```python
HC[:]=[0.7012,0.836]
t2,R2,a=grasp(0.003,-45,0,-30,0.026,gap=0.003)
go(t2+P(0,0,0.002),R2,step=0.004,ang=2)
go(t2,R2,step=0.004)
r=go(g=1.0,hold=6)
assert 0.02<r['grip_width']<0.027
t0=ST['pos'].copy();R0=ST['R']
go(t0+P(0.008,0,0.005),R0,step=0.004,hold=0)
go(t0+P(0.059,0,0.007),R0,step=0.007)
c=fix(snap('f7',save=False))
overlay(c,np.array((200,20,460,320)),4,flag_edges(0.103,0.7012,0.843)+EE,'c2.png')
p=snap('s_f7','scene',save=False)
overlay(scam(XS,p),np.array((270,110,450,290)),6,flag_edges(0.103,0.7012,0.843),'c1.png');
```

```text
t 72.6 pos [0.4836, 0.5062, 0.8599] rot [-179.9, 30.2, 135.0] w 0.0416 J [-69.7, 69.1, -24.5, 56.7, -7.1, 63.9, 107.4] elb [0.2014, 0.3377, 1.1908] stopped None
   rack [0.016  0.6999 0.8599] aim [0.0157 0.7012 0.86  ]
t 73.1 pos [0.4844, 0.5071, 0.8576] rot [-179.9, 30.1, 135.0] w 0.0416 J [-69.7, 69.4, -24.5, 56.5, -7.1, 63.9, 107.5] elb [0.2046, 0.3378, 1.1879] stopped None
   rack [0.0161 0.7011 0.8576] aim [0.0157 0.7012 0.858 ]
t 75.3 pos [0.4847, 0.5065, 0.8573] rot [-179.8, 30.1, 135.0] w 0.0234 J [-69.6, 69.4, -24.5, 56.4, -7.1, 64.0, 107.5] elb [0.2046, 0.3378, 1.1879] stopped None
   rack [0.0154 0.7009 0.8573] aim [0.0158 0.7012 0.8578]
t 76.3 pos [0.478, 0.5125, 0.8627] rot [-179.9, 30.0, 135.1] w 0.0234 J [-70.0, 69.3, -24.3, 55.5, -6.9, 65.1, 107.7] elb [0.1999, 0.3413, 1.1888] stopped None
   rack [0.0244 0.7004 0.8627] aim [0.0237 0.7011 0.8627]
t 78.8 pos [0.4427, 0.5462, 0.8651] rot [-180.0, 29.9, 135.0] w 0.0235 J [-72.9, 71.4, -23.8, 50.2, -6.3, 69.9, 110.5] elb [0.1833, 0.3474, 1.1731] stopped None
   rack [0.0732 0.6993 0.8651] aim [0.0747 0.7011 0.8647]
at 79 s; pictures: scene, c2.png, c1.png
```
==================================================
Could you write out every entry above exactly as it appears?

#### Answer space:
```python
HC[:]=[0.7012,0.836]
t2,R2,a=grasp(0.003,-45,0,-30,0.026,gap=0.003)
go(t2+P(0,0,0.002),R2,step=0.004,ang=2)
go(t2,R2,step=0.004)
r=go(g=1.0,hold=6)
assert 0.02<r['grip_width']<0.027
t0=ST['pos'].copy();R0=ST['R']
go(t0+P(0.008,0,0.005),R0,step=0.004,hold=0)
go(t0+P(0.059,0,0.007),R0,step=0.007)
c=fix(snap('f7',save=False))
overlay(c,np.array((200,20,460,320)),4,flag_edges(0.103,0.7012,0.843)+EE,'c2.png')
p=snap('s_f7','scene',save=False)
overlay(scam(XS,p),np.array((270,110,450,290)),6,flag_edges(0.103,0.7012,0.843),'c1.png');
```

```text
t 72.6 pos [0.4836, 0.5062, 0.8599] rot [-179.9, 30.2, 135.0] w 0.0416 J [-69.7, 69.1, -24.5, 56.7, -7.1, 63.9, 107.4] elb [0.2014, 0.3377, 1.1908] stopped None
   rack [0.016  0.6999 0.8599] aim [0.0157 0.7012 0.86  ]
t 73.1 pos [0.4844, 0.5071, 0.8576] rot [-179.9, 30.1, 135.0] w 0.0416 J [-69.7, 69.4, -24.5, 56.5, -7.1, 63.9, 107.5] elb [0.2046, 0.3378, 1.1879] stopped None
   rack [0.0161 0.7011 0.8576] aim [0.0157 0.7012 0.858 ]
t 75.3 pos [0.4847, 0.5065, 0.8573] rot [-179.8, 30.1, 135.0] w 0.0234 J [-69.6, 69.4, -24.5, 56.4, -7.1, 64.0, 107.5] elb [0.2046, 0.3378, 1.1879] stopped None
   rack [0.0154 0.7009 0.8573] aim [0.0158 0.7012 0.8578]
t 76.3 pos [0.478, 0.5125, 0.8627] rot [-179.9, 30.0, 135.1] w 0.0234 J [-70.0, 69.3, -24.3, 55.5, -6.9, 65.1, 107.7] elb [0.1999, 0.3413, 1.1888] stopped None
   rack [0.0244 0.7004 0.8627] aim [0.0237 0.7011 0.8627]
t 78.8 pos [0.4427, 0.5462, 0.8651] rot [-180.0, 29.9, 135.0] w 0.0235 J [-72.9, 71.4, -23.8, 50.2, -6.3, 69.9, 110.5] elb [0.1833, 0.3474, 1.1731] stopped None
   rack [0.0732 0.6993 0.8651] aim [0.0747 0.7011 0.8647]
at 79 s; pictures: scene, c2.png, c1.png
```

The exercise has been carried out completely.